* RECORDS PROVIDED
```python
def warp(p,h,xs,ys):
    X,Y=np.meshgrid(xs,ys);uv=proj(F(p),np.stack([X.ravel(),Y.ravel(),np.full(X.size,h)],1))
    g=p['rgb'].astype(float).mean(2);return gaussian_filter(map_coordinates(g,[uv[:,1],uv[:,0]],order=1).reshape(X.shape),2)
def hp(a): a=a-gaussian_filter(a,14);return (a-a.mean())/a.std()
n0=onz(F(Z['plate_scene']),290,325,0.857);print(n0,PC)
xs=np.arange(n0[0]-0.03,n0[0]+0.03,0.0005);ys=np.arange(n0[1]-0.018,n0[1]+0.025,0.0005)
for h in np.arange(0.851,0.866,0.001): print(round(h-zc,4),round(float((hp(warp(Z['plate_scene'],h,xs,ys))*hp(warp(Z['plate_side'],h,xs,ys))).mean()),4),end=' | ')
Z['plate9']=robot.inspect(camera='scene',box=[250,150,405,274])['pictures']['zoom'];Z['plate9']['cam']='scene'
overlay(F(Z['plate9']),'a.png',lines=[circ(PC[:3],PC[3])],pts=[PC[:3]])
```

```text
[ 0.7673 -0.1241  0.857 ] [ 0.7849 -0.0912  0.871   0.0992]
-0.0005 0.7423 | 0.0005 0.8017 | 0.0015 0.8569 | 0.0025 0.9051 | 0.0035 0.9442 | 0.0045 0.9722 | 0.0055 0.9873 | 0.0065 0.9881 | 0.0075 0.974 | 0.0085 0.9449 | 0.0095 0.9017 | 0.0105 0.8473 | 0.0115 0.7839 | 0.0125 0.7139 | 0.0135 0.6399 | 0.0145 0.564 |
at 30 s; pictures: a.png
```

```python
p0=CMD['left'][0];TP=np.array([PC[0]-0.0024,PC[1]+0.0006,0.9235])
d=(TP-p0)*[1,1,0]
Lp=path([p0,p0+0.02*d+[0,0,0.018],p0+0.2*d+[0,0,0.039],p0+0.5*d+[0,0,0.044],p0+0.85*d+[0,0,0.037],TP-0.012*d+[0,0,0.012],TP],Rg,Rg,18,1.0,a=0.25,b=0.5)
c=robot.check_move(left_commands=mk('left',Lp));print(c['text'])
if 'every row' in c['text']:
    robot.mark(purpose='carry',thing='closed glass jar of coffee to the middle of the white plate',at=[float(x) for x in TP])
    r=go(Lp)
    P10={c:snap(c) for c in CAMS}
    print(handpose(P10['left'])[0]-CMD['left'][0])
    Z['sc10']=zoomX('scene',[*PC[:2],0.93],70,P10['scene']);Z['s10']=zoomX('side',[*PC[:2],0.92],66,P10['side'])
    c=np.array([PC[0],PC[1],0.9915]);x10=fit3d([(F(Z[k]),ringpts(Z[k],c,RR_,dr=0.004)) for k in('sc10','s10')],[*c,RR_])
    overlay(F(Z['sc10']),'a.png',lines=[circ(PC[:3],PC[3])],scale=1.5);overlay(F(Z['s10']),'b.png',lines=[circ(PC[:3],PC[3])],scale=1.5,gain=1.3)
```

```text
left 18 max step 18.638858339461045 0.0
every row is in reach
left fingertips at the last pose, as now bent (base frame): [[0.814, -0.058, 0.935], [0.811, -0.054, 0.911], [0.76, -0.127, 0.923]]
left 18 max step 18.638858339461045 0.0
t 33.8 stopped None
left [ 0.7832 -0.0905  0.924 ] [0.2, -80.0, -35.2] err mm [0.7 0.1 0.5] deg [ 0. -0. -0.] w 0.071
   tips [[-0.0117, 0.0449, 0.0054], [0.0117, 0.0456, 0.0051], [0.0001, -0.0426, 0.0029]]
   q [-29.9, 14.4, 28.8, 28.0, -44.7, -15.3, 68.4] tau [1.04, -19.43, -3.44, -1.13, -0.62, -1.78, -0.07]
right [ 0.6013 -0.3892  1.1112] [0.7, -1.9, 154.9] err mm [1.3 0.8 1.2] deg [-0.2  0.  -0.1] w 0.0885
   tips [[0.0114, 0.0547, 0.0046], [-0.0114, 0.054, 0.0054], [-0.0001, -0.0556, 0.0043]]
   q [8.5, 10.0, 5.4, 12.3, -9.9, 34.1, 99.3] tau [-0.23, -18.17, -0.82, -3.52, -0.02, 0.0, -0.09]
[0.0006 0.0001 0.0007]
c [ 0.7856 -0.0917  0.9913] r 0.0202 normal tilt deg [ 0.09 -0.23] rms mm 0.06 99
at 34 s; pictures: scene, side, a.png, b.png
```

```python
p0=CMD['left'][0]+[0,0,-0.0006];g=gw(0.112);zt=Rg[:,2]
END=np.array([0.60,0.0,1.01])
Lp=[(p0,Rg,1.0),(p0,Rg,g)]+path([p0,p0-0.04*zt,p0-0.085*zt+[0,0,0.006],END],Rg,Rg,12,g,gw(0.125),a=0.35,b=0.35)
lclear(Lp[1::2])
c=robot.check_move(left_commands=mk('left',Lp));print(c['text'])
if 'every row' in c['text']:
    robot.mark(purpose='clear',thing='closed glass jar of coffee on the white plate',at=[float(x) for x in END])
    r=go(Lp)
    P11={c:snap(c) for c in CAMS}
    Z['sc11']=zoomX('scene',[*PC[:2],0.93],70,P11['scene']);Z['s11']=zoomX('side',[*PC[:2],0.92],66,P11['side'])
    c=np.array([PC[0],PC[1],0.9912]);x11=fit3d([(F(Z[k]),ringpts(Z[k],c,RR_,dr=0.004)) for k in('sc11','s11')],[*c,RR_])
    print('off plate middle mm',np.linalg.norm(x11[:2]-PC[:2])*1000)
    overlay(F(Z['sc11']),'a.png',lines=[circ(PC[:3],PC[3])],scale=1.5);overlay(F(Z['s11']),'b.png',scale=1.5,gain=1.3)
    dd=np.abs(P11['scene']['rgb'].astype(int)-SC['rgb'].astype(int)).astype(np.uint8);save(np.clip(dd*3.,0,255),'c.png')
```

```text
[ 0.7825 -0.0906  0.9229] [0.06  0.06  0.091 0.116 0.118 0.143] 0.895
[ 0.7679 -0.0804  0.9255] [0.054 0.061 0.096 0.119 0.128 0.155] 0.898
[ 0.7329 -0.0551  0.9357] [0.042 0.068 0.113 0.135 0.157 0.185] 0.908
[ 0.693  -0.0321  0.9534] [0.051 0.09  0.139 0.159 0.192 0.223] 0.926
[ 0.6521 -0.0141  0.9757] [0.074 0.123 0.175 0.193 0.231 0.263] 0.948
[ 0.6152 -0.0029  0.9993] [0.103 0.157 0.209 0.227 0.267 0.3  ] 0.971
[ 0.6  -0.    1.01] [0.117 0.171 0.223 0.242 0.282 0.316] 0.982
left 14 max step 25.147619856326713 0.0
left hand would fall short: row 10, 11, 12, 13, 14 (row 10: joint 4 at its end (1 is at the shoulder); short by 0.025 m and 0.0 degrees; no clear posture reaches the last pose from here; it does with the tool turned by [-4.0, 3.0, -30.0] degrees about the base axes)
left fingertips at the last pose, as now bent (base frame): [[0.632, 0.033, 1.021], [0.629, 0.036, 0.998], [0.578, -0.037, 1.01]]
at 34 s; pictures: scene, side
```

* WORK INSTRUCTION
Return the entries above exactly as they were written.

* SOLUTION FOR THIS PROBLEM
```python
def warp(p,h,xs,ys):
    X,Y=np.meshgrid(xs,ys);uv=proj(F(p),np.stack([X.ravel(),Y.ravel(),np.full(X.size,h)],1))
    g=p['rgb'].astype(float).mean(2);return gaussian_filter(map_coordinates(g,[uv[:,1],uv[:,0]],order=1).reshape(X.shape),2)
def hp(a): a=a-gaussian_filter(a,14);return (a-a.mean())/a.std()
n0=onz(F(Z['plate_scene']),290,325,0.857);print(n0,PC)
xs=np.arange(n0[0]-0.03,n0[0]+0.03,0.0005);ys=np.arange(n0[1]-0.018,n0[1]+0.025,0.0005)
for h in np.arange(0.851,0.866,0.001): print(round(h-zc,4),round(float((hp(warp(Z['plate_scene'],h,xs,ys))*hp(warp(Z['plate_side'],h,xs,ys))).mean()),4),end=' | ')
Z['plate9']=robot.inspect(camera='scene',box=[250,150,405,274])['pictures']['zoom'];Z['plate9']['cam']='scene'
overlay(F(Z['plate9']),'a.png',lines=[circ(PC[:3],PC[3])],pts=[PC[:3]])
```

```text
[ 0.7673 -0.1241  0.857 ] [ 0.7849 -0.0912  0.871   0.0992]
-0.0005 0.7423 | 0.0005 0.8017 | 0.0015 0.8569 | 0.0025 0.9051 | 0.0035 0.9442 | 0.0045 0.9722 | 0.0055 0.9873 | 0.0065 0.9881 | 0.0075 0.974 | 0.0085 0.9449 | 0.0095 0.9017 | 0.0105 0.8473 | 0.0115 0.7839 | 0.0125 0.7139 | 0.0135 0.6399 | 0.0145 0.564 |
at 30 s; pictures: a.png
```

```python
p0=CMD['left'][0];TP=np.array([PC[0]-0.0024,PC[1]+0.0006,0.9235])
d=(TP-p0)*[1,1,0]
Lp=path([p0,p0+0.02*d+[0,0,0.018],p0+0.2*d+[0,0,0.039],p0+0.5*d+[0,0,0.044],p0+0.85*d+[0,0,0.037],TP-0.012*d+[0,0,0.012],TP],Rg,Rg,18,1.0,a=0.25,b=0.5)
c=robot.check_move(left_commands=mk('left',Lp));print(c['text'])
if 'every row' in c['text']:
    robot.mark(purpose='carry',thing='closed glass jar of coffee to the middle of the white plate',at=[float(x) for x in TP])
    r=go(Lp)
    P10={c:snap(c) for c in CAMS}
    print(handpose(P10['left'])[0]-CMD['left'][0])
    Z['sc10']=zoomX('scene',[*PC[:2],0.93],70,P10['scene']);Z['s10']=zoomX('side',[*PC[:2],0.92],66,P10['side'])
    c=np.array([PC[0],PC[1],0.9915]);x10=fit3d([(F(Z[k]),ringpts(Z[k],c,RR_,dr=0.004)) for k in('sc10','s10')],[*c,RR_])
    overlay(F(Z['sc10']),'a.png',lines=[circ(PC[:3],PC[3])],scale=1.5);overlay(F(Z['s10']),'b.png',lines=[circ(PC[:3],PC[3])],scale=1.5,gain=1.3)
```

```text
left 18 max step 18.638858339461045 0.0
every row is in reach
left fingertips at the last pose, as now bent (base frame): [[0.814, -0.058, 0.935], [0.811, -0.054, 0.911], [0.76, -0.127, 0.923]]
left 18 max step 18.638858339461045 0.0
t 33.8 stopped None
left [ 0.7832 -0.0905  0.924 ] [0.2, -80.0, -35.2] err mm [0.7 0.1 0.5] deg [ 0. -0. -0.] w 0.071
   tips [[-0.0117, 0.0449, 0.0054], [0.0117, 0.0456, 0.0051], [0.0001, -0.0426, 0.0029]]
   q [-29.9, 14.4, 28.8, 28.0, -44.7, -15.3, 68.4] tau [1.04, -19.43, -3.44, -1.13, -0.62, -1.78, -0.07]
right [ 0.6013 -0.3892  1.1112] [0.7, -1.9, 154.9] err mm [1.3 0.8 1.2] deg [-0.2  0.  -0.1] w 0.0885
   tips [[0.0114, 0.0547, 0.0046], [-0.0114, 0.054, 0.0054], [-0.0001, -0.0556, 0.0043]]
   q [8.5, 10.0, 5.4, 12.3, -9.9, 34.1, 99.3] tau [-0.23, -18.17, -0.82, -3.52, -0.02, 0.0, -0.09]
[0.0006 0.0001 0.0007]
c [ 0.7856 -0.0917  0.9913] r 0.0202 normal tilt deg [ 0.09 -0.23] rms mm 0.06 99
at 34 s; pictures: scene, side, a.png, b.png
```

```python
p0=CMD['left'][0]+[0,0,-0.0006];g=gw(0.112);zt=Rg[:,2]
END=np.array([0.60,0.0,1.01])
Lp=[(p0,Rg,1.0),(p0,Rg,g)]+path([p0,p0-0.04*zt,p0-0.085*zt+[0,0,0.006],END],Rg,Rg,12,g,gw(0.125),a=0.35,b=0.35)
lclear(Lp[1::2])
c=robot.check_move(left_commands=mk('left',Lp));print(c['text'])
if 'every row' in c['text']:
    robot.mark(purpose='clear',thing='closed glass jar of coffee on the white plate',at=[float(x) for x in END])
    r=go(Lp)
    P11={c:snap(c) for c in CAMS}
    Z['sc11']=zoomX('scene',[*PC[:2],0.93],70,P11['scene']);Z['s11']=zoomX('side',[*PC[:2],0.92],66,P11['side'])
    c=np.array([PC[0],PC[1],0.9912]);x11=fit3d([(F(Z[k]),ringpts(Z[k],c,RR_,dr=0.004)) for k in('sc11','s11')],[*c,RR_])
    print('off plate middle mm',np.linalg.norm(x11[:2]-PC[:2])*1000)
    overlay(F(Z['sc11']),'a.png',lines=[circ(PC[:3],PC[3])],scale=1.5);overlay(F(Z['s11']),'b.png',scale=1.5,gain=1.3)
    dd=np.abs(P11['scene']['rgb'].astype(int)-SC['rgb'].astype(int)).astype(np.uint8);save(np.clip(dd*3.,0,255),'c.png')
```

```text
[ 0.7825 -0.0906  0.9229] [0.06  0.06  0.091 0.116 0.118 0.143] 0.895
[ 0.7679 -0.0804  0.9255] [0.054 0.061 0.096 0.119 0.128 0.155] 0.898
[ 0.7329 -0.0551  0.9357] [0.042 0.068 0.113 0.135 0.157 0.185] 0.908
[ 0.693  -0.0321  0.9534] [0.051 0.09  0.139 0.159 0.192 0.223] 0.926
[ 0.6521 -0.0141  0.9757] [0.074 0.123 0.175 0.193 0.231 0.263] 0.948
[ 0.6152 -0.0029  0.9993] [0.103 0.157 0.209 0.227 0.267 0.3  ] 0.971
[ 0.6  -0.    1.01] [0.117 0.171 0.223 0.242 0.282 0.316] 0.982
left 14 max step 25.147619856326713 0.0
left hand would fall short: row 10, 11, 12, 13, 14 (row 10: joint 4 at its end (1 is at the shoulder); short by 0.025 m and 0.0 degrees; no clear posture reaches the last pose from here; it does with the tool turned by [-4.0, 3.0, -30.0] degrees about the base axes)
left fingertips at the last pose, as now bent (base frame): [[0.632, 0.033, 1.021], [0.629, 0.036, 0.998], [0.578, -0.037, 1.01]]
at 34 s; pictures: scene, side
```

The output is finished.